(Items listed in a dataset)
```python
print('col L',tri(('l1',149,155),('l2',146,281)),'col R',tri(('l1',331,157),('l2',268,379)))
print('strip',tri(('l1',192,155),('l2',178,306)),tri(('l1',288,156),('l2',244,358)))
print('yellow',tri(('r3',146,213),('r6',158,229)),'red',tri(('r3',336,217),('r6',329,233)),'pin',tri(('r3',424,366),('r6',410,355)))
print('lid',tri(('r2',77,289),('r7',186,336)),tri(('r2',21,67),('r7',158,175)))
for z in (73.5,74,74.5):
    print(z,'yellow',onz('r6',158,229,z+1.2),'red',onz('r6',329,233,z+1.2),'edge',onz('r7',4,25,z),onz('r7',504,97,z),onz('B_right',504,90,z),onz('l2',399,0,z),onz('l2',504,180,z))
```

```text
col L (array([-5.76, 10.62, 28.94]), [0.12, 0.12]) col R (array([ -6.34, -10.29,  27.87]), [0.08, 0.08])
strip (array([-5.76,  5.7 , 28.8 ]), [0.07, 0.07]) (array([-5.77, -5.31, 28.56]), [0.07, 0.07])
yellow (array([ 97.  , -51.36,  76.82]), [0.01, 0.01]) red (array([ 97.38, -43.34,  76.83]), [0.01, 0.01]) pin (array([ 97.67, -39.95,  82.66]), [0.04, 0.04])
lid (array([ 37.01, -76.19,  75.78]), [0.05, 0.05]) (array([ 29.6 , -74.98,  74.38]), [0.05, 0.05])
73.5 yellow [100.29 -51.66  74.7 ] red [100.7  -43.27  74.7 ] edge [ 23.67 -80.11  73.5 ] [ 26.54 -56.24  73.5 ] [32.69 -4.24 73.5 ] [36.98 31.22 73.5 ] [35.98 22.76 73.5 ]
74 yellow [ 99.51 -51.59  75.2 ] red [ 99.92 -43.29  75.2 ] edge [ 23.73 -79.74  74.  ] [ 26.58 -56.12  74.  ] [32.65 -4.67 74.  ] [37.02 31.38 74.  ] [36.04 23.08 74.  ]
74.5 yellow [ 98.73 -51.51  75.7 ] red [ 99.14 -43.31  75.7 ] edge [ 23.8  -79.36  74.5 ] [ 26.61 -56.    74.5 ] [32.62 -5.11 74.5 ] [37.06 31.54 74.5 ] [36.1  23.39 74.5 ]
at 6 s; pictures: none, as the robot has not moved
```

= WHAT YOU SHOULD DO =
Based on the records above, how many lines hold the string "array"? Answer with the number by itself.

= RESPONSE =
4